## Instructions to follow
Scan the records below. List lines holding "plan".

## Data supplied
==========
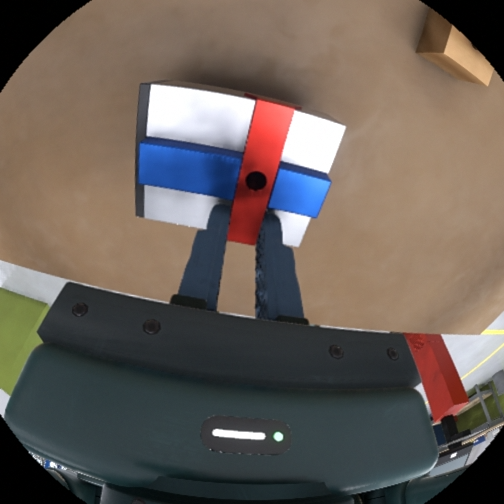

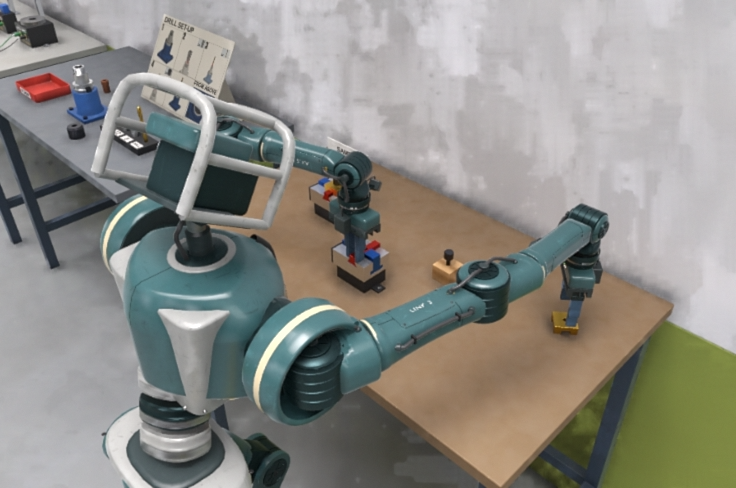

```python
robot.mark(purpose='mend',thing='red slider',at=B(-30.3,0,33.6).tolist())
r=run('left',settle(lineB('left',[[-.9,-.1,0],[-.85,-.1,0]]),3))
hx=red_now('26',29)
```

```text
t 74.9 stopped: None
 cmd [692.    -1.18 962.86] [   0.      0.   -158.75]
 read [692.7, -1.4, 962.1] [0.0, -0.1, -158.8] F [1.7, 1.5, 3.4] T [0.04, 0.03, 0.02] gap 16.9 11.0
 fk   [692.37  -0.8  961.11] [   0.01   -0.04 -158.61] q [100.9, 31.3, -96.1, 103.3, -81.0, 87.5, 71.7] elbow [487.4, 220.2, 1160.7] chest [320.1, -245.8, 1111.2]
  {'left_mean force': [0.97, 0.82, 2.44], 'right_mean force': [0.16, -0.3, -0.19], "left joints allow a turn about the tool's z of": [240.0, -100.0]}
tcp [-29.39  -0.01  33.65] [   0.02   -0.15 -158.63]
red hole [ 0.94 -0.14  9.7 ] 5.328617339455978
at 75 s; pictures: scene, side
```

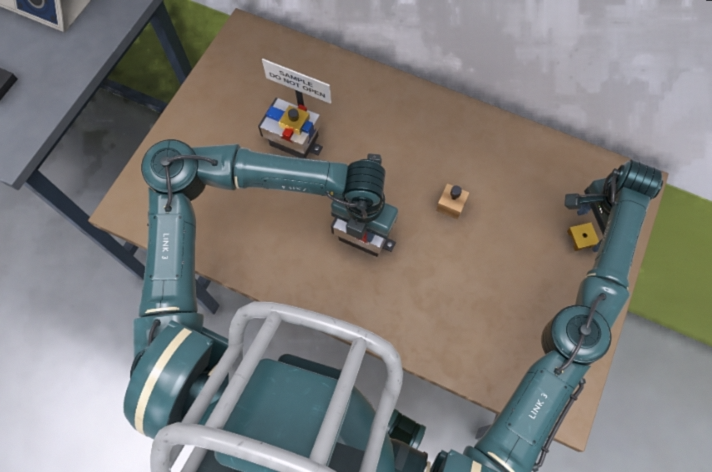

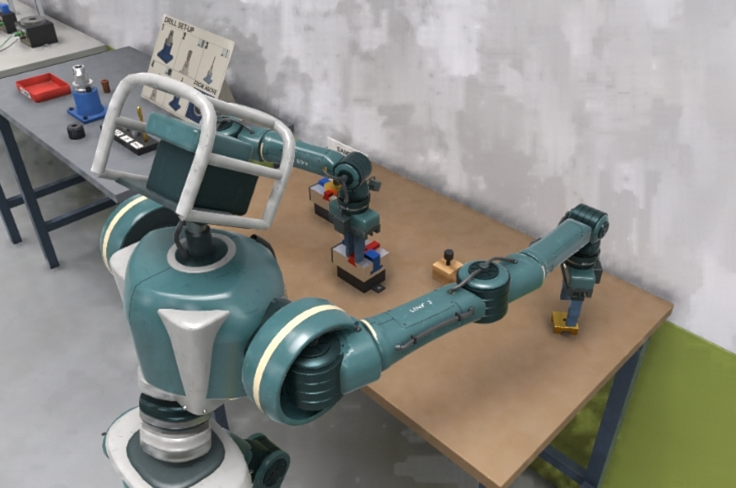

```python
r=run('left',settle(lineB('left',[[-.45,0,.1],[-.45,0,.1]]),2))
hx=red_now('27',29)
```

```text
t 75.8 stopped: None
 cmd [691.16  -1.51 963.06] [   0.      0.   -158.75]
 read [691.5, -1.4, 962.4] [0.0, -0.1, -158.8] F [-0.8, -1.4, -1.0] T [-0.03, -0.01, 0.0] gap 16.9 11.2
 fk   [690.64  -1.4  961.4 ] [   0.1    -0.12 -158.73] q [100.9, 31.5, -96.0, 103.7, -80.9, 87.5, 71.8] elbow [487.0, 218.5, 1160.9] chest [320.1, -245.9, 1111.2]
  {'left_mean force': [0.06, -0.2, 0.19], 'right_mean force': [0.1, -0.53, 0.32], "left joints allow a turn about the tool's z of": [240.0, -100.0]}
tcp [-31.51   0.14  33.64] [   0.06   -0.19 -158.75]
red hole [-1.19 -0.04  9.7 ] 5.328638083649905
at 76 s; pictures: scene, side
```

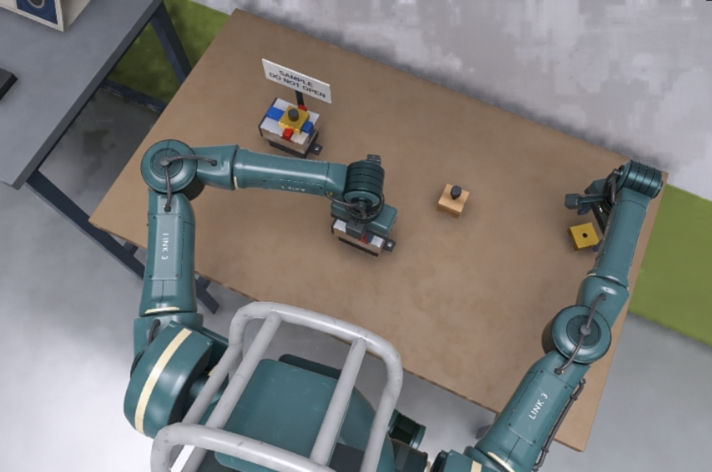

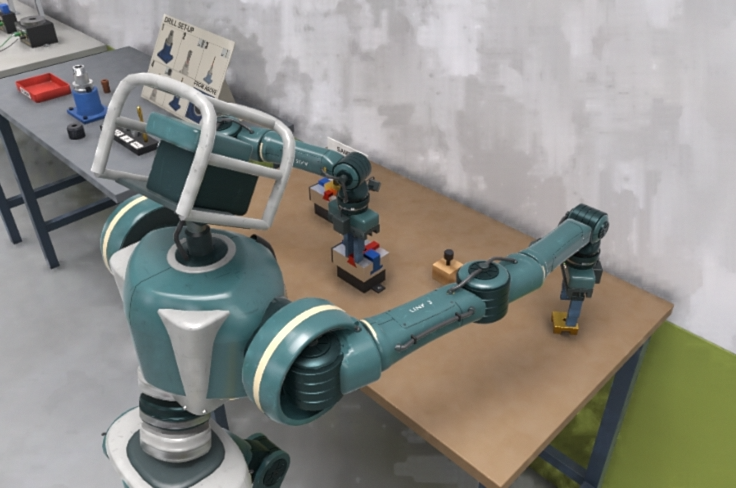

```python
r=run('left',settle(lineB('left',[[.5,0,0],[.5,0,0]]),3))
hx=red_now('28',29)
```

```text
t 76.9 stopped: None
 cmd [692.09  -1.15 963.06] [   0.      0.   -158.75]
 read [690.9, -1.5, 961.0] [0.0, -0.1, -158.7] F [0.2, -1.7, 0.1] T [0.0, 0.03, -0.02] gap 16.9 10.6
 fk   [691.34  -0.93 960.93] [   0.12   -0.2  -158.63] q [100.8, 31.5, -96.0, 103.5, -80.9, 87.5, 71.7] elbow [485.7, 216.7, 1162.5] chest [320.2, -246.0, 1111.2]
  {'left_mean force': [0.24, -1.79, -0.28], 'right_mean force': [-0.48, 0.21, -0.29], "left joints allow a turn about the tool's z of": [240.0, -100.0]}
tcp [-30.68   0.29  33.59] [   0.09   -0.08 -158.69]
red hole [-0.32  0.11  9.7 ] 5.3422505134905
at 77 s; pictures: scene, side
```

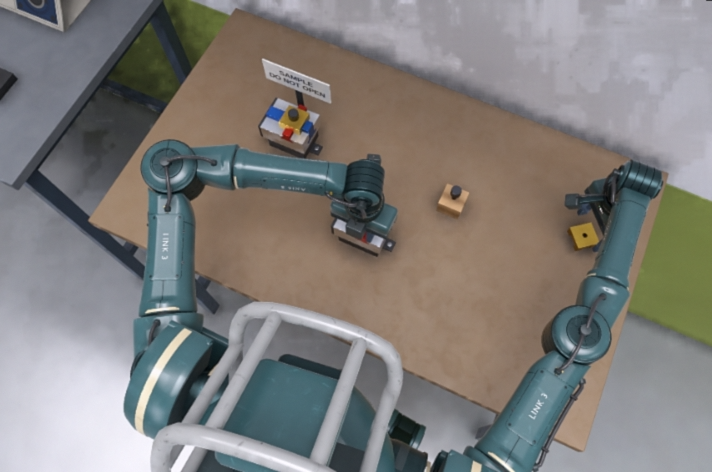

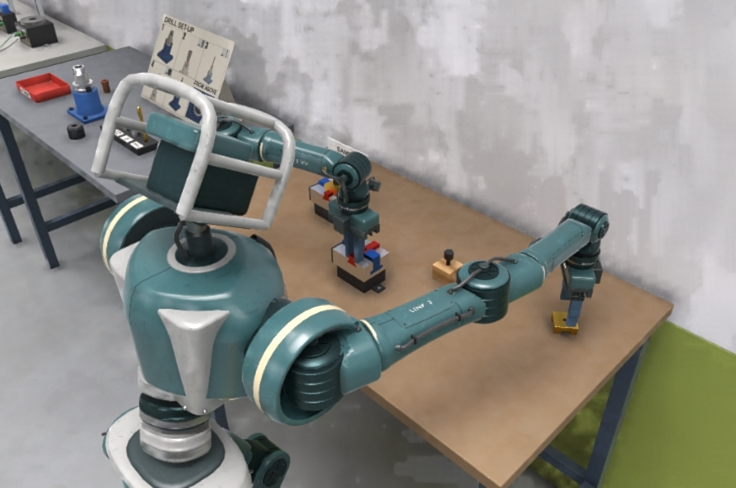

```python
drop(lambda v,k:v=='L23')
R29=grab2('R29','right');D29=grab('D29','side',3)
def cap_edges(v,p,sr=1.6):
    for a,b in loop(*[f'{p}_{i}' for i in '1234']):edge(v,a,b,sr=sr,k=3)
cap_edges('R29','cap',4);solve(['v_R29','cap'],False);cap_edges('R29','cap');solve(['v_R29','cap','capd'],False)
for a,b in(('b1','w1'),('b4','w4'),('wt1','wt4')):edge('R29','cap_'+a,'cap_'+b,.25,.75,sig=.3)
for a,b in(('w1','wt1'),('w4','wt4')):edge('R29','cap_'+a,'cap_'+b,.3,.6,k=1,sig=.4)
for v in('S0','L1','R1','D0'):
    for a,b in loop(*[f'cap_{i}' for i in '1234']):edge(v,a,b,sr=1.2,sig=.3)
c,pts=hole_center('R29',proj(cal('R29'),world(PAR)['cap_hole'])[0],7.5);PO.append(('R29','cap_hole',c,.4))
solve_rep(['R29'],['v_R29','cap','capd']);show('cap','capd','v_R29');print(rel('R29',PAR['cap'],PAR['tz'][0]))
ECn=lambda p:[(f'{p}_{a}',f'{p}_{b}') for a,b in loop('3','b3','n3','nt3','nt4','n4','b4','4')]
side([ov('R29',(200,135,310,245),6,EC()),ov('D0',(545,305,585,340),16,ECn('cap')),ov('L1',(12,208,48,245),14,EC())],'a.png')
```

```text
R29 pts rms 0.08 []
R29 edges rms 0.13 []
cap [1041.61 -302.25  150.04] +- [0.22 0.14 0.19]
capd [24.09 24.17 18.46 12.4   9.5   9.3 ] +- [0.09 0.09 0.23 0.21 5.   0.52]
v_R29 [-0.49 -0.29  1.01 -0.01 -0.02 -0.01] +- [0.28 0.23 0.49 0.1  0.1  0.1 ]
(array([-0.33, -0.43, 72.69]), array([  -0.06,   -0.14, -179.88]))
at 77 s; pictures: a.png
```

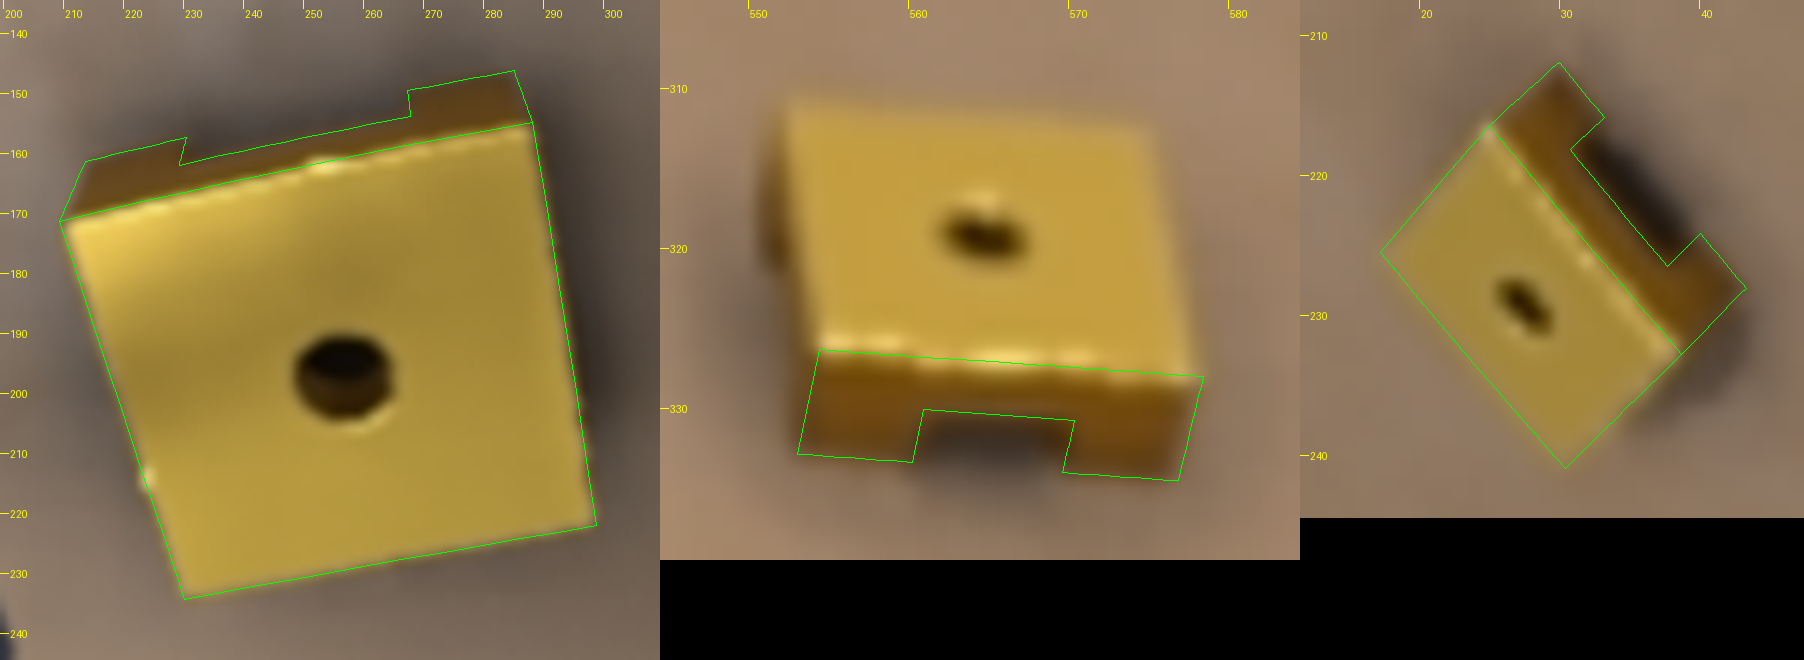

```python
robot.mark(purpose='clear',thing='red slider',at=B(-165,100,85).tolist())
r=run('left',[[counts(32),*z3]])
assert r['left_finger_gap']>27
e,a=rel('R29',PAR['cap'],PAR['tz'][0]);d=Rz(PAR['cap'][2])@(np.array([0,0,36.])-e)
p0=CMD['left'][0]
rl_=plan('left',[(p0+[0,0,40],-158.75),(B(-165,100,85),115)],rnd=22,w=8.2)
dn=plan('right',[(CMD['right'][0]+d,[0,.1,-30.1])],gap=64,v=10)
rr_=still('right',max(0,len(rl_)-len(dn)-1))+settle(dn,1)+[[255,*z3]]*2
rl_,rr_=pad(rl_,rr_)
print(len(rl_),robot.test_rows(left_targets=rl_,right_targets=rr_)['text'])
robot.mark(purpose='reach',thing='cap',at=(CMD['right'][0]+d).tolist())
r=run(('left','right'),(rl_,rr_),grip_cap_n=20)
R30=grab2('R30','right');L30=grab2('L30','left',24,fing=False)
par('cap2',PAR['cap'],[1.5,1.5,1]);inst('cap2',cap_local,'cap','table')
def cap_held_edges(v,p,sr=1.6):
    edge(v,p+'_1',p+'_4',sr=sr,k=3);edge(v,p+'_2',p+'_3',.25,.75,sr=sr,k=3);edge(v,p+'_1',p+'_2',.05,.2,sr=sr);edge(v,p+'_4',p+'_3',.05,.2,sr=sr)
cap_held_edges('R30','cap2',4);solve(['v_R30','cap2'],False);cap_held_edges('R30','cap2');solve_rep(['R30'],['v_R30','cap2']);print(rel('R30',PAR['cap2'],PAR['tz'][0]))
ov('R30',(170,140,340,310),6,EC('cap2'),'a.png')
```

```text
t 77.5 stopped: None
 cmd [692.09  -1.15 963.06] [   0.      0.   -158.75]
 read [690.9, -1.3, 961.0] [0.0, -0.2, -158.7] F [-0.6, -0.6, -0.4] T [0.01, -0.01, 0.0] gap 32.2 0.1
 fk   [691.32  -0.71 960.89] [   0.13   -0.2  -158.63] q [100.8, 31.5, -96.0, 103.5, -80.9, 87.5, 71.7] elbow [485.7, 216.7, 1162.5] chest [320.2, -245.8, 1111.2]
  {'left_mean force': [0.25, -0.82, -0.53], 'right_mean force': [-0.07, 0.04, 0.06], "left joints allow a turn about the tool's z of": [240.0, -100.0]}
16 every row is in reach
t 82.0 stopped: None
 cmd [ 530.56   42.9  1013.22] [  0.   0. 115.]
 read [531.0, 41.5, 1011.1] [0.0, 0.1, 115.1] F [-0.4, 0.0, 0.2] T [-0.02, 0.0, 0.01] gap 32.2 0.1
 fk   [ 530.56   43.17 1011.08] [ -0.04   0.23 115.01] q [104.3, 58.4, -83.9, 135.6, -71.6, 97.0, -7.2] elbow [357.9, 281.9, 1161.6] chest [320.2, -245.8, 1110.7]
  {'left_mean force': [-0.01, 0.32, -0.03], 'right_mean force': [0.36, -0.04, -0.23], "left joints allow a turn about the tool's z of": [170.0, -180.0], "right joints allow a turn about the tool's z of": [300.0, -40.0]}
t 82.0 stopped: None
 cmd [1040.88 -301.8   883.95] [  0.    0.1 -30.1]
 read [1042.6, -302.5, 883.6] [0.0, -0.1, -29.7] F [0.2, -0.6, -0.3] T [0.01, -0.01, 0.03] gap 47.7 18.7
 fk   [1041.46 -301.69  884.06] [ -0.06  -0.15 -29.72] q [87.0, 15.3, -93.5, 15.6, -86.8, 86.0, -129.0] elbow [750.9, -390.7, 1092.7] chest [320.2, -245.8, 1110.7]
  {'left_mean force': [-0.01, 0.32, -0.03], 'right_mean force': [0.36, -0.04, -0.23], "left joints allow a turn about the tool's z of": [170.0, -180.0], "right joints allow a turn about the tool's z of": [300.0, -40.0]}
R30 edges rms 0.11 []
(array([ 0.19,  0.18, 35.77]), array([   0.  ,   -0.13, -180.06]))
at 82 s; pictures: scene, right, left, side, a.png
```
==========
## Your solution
rl_=plan('left',[(p0+[0,0,40],-158.75),(B(-165,100,85),115)],rnd=22,w=8.2)
dn=plan('right',[(CMD['right'][0]+d,[0,.1,-30.1])],gap=64,v=10)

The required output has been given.